In traditional Linnaean taxonomy, the seven major taxonomic groupings are Kingdom, Phylum or Division, Class, Order, Family, Genus, and Species. Each may have several super- or sub-groupings. Alpha taxonomy, however, focuses more on the species end of that spectrum (e.g., classifying organisms [specimens] into species groups, and classifying those into genera, rather than determining the higher-level relationships between families or orders).
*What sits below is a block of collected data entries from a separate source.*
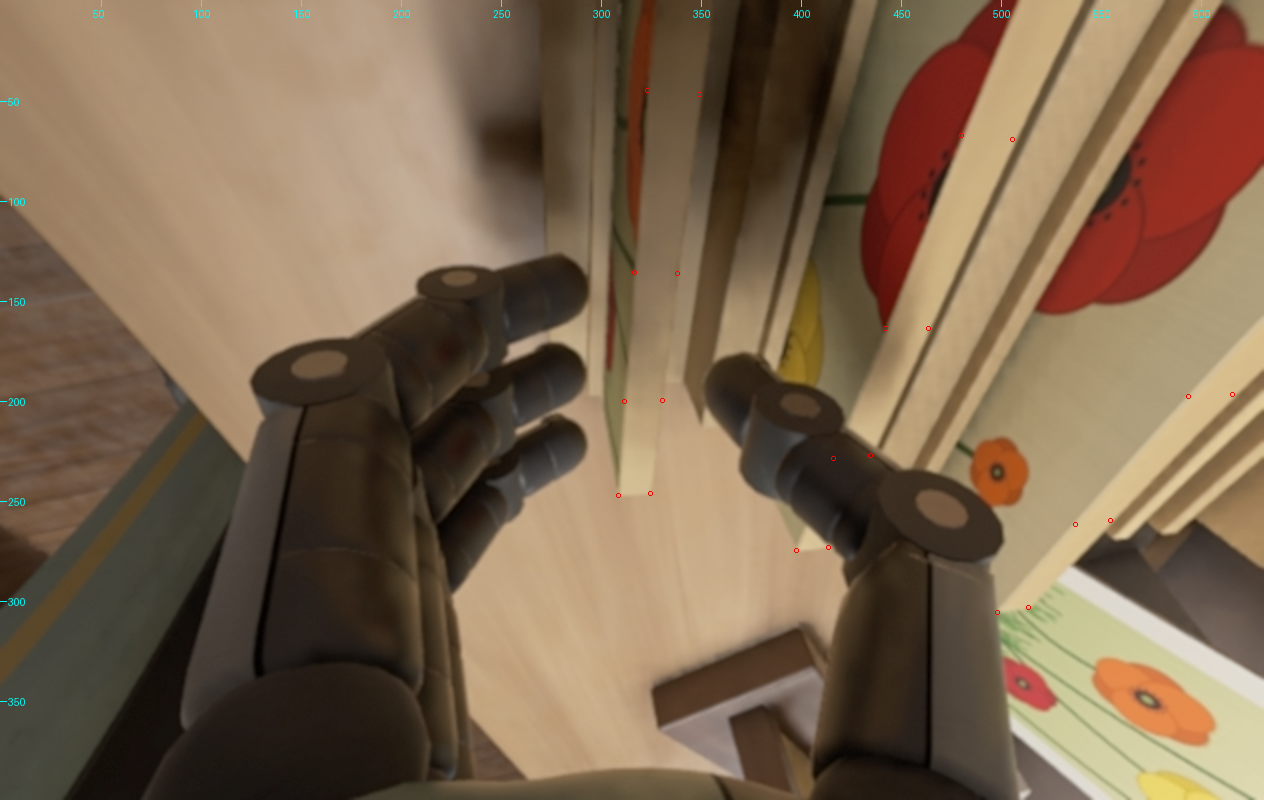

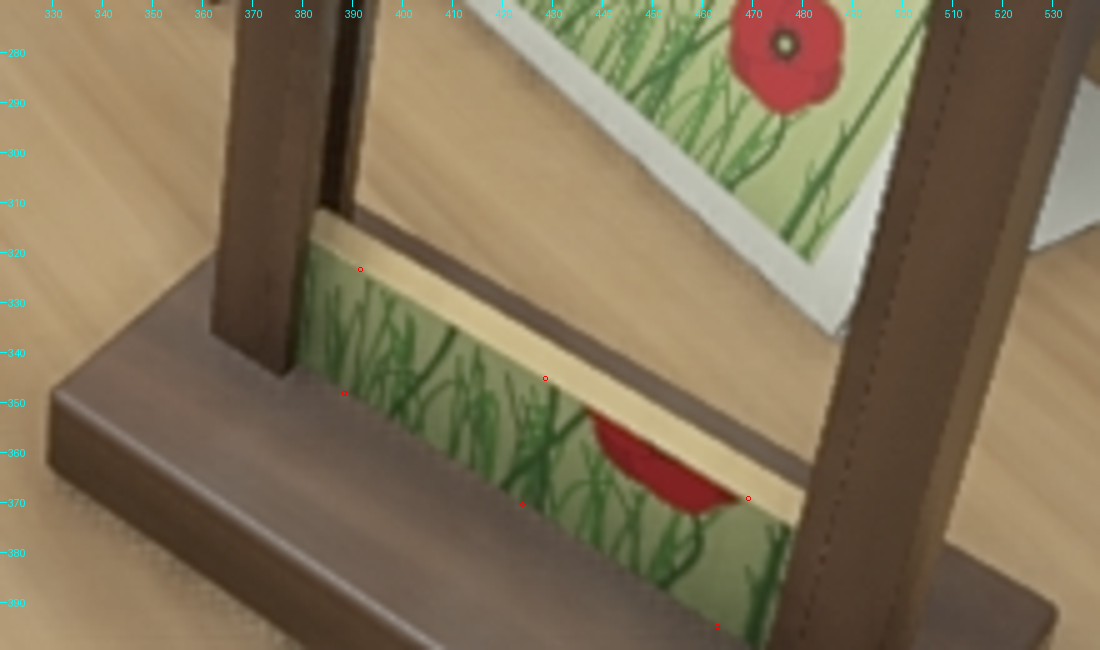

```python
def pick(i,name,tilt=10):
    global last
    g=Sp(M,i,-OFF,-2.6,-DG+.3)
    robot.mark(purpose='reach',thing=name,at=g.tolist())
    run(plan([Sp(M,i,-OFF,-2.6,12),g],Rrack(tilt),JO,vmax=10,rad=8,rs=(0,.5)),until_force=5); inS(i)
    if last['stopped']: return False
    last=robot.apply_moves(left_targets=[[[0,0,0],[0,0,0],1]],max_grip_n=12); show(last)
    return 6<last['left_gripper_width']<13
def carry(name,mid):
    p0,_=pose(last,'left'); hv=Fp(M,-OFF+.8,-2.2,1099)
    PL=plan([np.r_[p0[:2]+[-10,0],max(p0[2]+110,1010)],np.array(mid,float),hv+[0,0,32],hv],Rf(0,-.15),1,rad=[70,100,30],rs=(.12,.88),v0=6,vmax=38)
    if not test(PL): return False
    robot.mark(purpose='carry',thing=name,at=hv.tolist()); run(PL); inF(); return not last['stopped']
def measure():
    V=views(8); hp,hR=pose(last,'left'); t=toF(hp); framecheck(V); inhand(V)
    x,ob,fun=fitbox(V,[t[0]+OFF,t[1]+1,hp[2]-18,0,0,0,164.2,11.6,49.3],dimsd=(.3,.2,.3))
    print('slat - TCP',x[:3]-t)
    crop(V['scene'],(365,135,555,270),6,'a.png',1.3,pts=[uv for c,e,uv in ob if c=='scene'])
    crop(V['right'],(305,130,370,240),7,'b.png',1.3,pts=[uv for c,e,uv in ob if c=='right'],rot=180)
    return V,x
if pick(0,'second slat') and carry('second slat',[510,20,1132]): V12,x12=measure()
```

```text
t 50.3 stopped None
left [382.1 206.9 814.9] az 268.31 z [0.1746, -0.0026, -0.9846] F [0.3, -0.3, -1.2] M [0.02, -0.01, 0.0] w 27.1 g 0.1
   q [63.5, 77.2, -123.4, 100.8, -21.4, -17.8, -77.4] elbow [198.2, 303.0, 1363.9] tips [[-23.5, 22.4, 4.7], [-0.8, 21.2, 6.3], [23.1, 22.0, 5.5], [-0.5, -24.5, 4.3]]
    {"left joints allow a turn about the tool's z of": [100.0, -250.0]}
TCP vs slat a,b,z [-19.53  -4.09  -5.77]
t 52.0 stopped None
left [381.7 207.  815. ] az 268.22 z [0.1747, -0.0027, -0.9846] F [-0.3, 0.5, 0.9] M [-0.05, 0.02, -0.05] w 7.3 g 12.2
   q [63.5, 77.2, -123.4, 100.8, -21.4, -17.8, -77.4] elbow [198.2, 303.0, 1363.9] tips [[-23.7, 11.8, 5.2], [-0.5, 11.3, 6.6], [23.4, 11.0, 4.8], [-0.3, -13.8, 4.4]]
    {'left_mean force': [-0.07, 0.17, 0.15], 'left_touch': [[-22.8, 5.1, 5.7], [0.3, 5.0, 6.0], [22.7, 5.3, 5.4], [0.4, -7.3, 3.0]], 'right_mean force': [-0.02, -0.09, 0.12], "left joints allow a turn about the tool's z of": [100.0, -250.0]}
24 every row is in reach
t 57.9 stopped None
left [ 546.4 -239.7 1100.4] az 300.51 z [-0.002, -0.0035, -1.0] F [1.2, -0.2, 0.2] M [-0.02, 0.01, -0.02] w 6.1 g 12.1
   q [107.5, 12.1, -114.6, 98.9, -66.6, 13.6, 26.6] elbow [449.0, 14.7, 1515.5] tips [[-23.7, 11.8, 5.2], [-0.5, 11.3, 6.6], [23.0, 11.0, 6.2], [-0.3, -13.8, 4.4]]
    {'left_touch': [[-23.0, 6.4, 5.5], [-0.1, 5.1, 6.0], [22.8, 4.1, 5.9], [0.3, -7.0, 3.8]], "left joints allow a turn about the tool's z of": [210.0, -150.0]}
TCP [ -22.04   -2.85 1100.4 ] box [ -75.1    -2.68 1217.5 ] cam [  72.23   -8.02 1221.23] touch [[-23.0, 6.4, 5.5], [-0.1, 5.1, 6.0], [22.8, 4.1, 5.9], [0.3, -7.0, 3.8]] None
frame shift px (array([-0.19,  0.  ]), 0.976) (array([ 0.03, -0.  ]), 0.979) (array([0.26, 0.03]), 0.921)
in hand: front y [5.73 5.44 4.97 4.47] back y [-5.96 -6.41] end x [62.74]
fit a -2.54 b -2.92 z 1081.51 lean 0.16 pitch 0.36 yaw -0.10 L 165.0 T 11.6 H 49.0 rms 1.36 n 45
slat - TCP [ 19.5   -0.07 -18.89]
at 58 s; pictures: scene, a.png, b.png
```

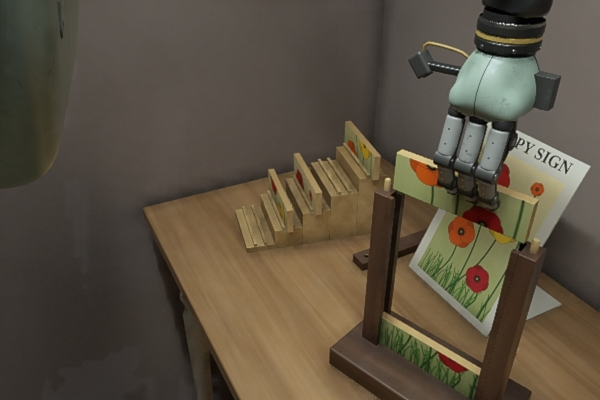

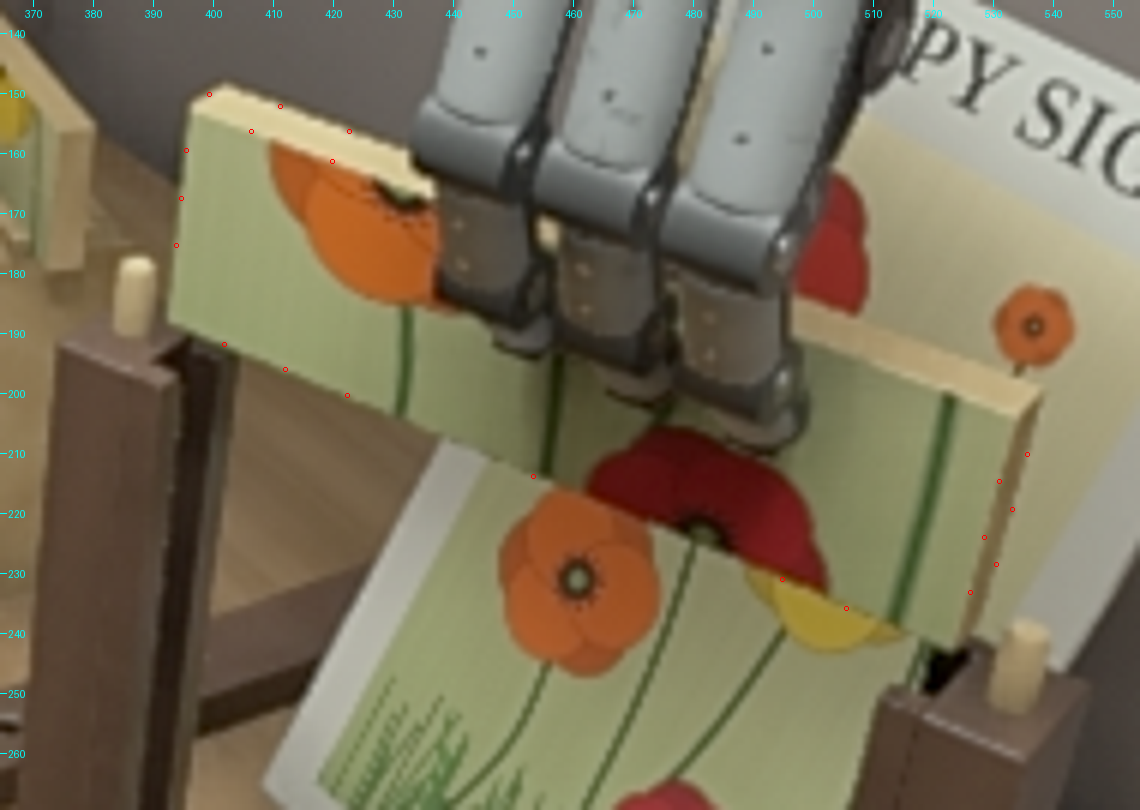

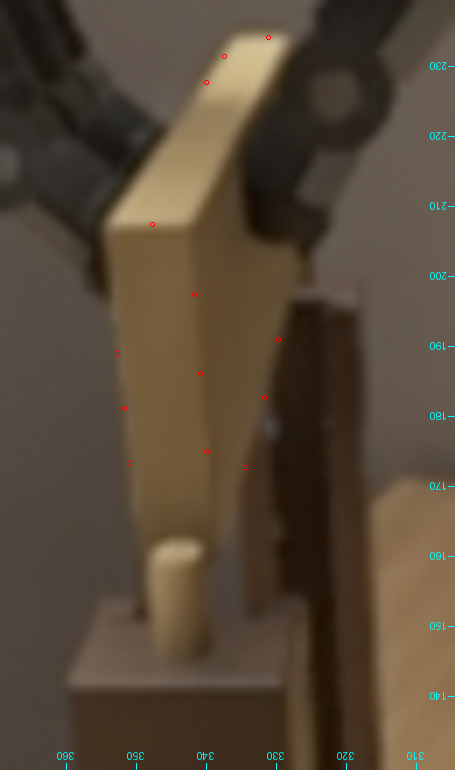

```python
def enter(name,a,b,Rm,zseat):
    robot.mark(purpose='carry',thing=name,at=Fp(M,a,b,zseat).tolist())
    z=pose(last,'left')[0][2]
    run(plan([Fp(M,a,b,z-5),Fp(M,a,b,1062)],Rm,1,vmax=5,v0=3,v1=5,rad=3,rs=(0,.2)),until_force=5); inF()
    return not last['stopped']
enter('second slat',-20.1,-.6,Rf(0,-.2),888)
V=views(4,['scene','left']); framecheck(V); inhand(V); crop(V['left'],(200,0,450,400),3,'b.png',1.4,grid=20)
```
For a long time the term "taxonomy" was unambiguous, but over time it has gained several other meanings and thus became potentially confusing. To some extent it is being replaced, in its original (and narrow) meaning, by "alpha taxonomy". As such, alpha taxonomy deals mostly with real organisms: species and lower ranking taxa. Higher ranking taxa (including clades and grades) mostly are the province of systematics.

The relationship between "taxonomy" and "systematics" is a potential source of confusion. These words have a similar history: over time these have been used as synonyms, as overlapping or as completely complementary.
  • In today's usage, Taxonomy (as a science) deals with finding, describing and naming organisms. This science is supported by institutions holding collections of these organisms, with relevant data, carefully curated: such institutes include Natural History Museumsmarker, Herbaria and Botanical Gardens.
  • Systematics (as a science) deals with the relationships between taxa, especially at the higher levels. These days systematics is greatly influenced by data derived from DNA from nuclei, mitochondria and chloroplasts. This is sometimes known as molecular systematics which is becoming increasingly more common, perhaps at the expense of traditional taxonomy (Wheeler, 2004).